College of Arts & Sciences

 

i think therefore i am a philosophy major

Philosophy is quite unlike any other field. It is unique both in its methods and in the nature and breadth of its subject matter. Philosophy pursues questions in every dimension of human life, and its techniques apply to problems in any field of study or endeavor. No brief definition expresses the richness and variety of philosophy. It may be described in many ways. It is a reasoned pursuit of fundamental truths, a quest for understanding, a study of principles of conduct. It seeks to establish standards of evidence, to provide rational methods of resolving conflicts, and to create techniques for evaluating ideas and arguments. Philosophy develops the capacity to see the world from the perspective of other individuals and other cultures; it enhances one's ability to perceive the relationships among the various fields of study; and it deepens one's sense of the meaning and variety of human experience. 

The purpose of Philosophy is to understand and evaluate our most basic beliefs and values and to integrate them into a coherent view of ourselves and the world through attempting to reason clearly and critically about all areas of experience--science, religion, art, politics, and morality.  The department offers courses in core areas such as ethics and political philosophy, metaphysics and epistemology, logic, and the history of philosophical thought, as well as specialized courses such as philosophy of law, philosophy of science, existentialism, bioethics, philosophy of art, philosophies of feminism, and environmental philosophy.

The Philosophy Department offers three concentrations within the philosophy major. Students may choose a traditional philosophy concentration, a religious studies concentration, or a justice, ethics, and law concentration.

Philosophy makes us more critical, it shows us that what we take for granted may be false—or only part of the truth, and it develops important abilities, including:

  • the ability to reason clearly
  • the ability to distinguish between good and bad arguments
  • the ability to think and write clearly
  • the ability to see the big picture
  • the ability to look at different views and opinions

These skills are highly prized by employers and by graduate / professional schools. They are never outdated and are broadly transferable.  Philosophy educates the whole person, developing skills that allow us to engage critically and meaningfully in personal and civic, as well as professional endeavors.

The traditional philosophy concentration offers students the opportunity to take the widest range of philosophy classes.  In addition to the history of philosophy and ethical theory, students are required to take contemporary philosophy and at least one course in logic and reasoning.  Students round out their program with philosophy electives chosen in consultation with their advisor.  The course of study culminates with the capstone senior seminar, in which students write and present a senior research paper.


Requirements:

A total of 120 credits is required for graduation. In addition to the General Education Requirements, philosophy majors must meet B.A. or B.S. degree requirements in the College of Arts and Sciences. The choice of B.A. or B.S. degree should be made in connection with a student's second major, if there is one. Students whose second major is in the humanities should choose the B.A. degree, while students with a second major in the sciences should choose the B.S. degree. A student's interest in pursuing studies in philosophy at the graduate level is also relevant to the choice of B.A. or B.S. degree. (See below.) A minor is required of all philosophy majors, except those pursuing a double major. Philosophy students should be aware that most upper-division philosophy courses, excluding those required for the major, are offered only once every other year.
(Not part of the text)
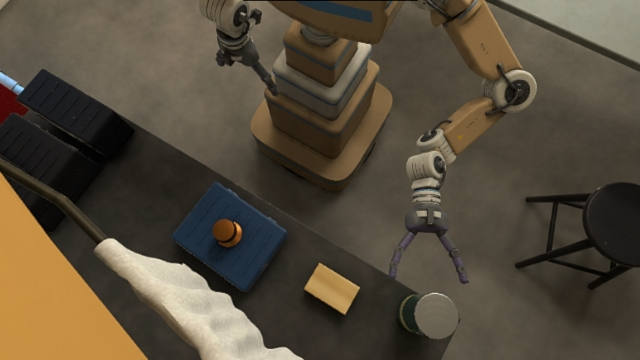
A minimum of 33 credits in Philosophy are required for the major.  At least 24 of these credits must be upper division.  Religious Studies courses do not count toward the Philosophy Major, with the exception of RELI 3230.  Required coursework includes:

PHIL 3010 History of Ancient Philosophy
PHIL 3030 History of Modern Philosophy
PHIL 4017 Ethical Theory
PHIL 4950 Senior Seminar
Choice of  
     PHIL 4077 Contemporary Continental Philosophy 
     OR  
     PHIL 4087 Topics in Analytic Philosophy
Choice of  
     PHIL 2030 Practical Reasoning 
     OR  
     PHIL 3050 Symbolic Logic
Plus 15  additional credits  in Philosophy

Click here  for Philosophy Major check sheet.
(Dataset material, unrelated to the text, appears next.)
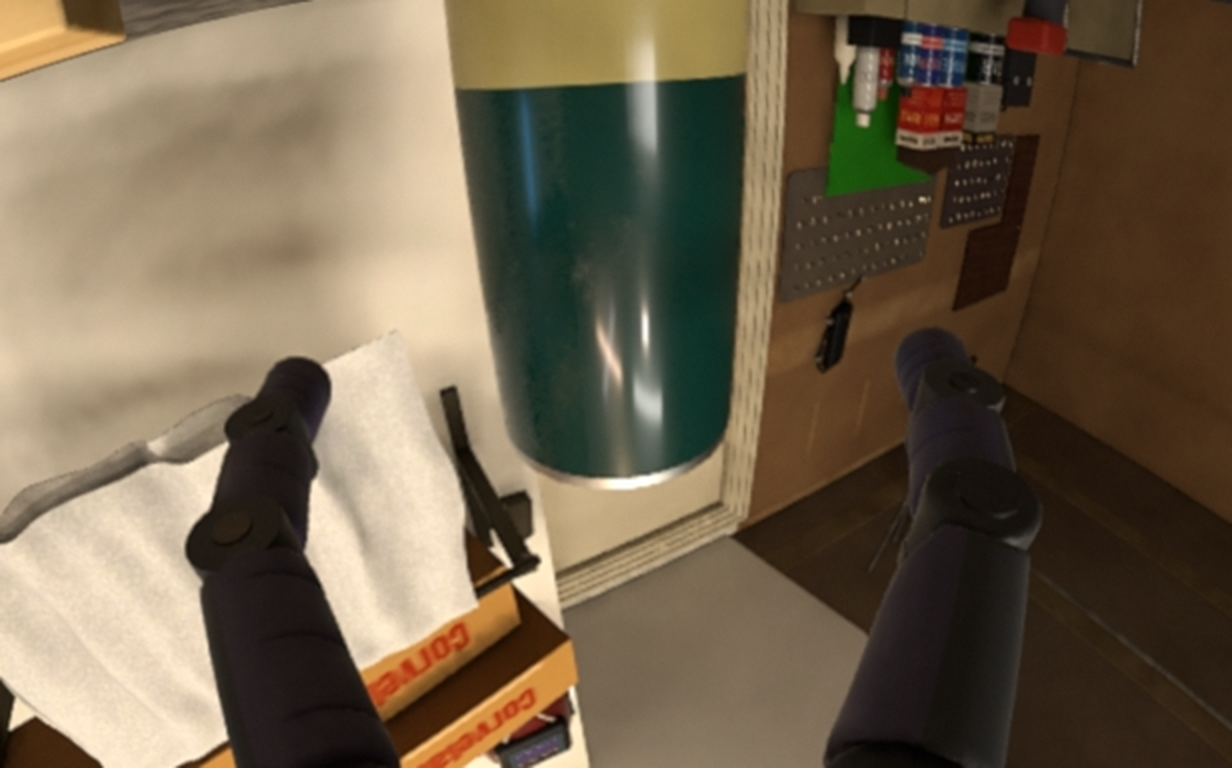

A Suggested Course Sequence  for the Philosophy Major, B.A. Degree can be found here.

A Suggested Course Sequence  for the Philosophy Major, B.S. Degree can be found here.

Students interested in graduate school in Philosophy – Students who are considering graduate school in philosophy should take seriously their degree at ETSU as preparation for that course of study. The decision to pursue the study of philosophy in graduate school should ideally be made in the junior year, and faculty in the department should be notified so that they can provide advice specific to the student's area of interest. In general, graduate schools will prefer that students have received a B.A. in philosophy, have studied a language or languages relevant to the discipline, and that they have taken symbolic logic. Students interested specifically in the philosophy of science or related areas may find it beneficial to receive a B.S. degree. Excellent performance in the core courses required by the department will be expected, as well as evidence of some focus in one's area of interest in electives and extra-curricular efforts (e.g. presenting work at an undergraduate philosophy conference, participation in the philosophy club, independent work, etc.).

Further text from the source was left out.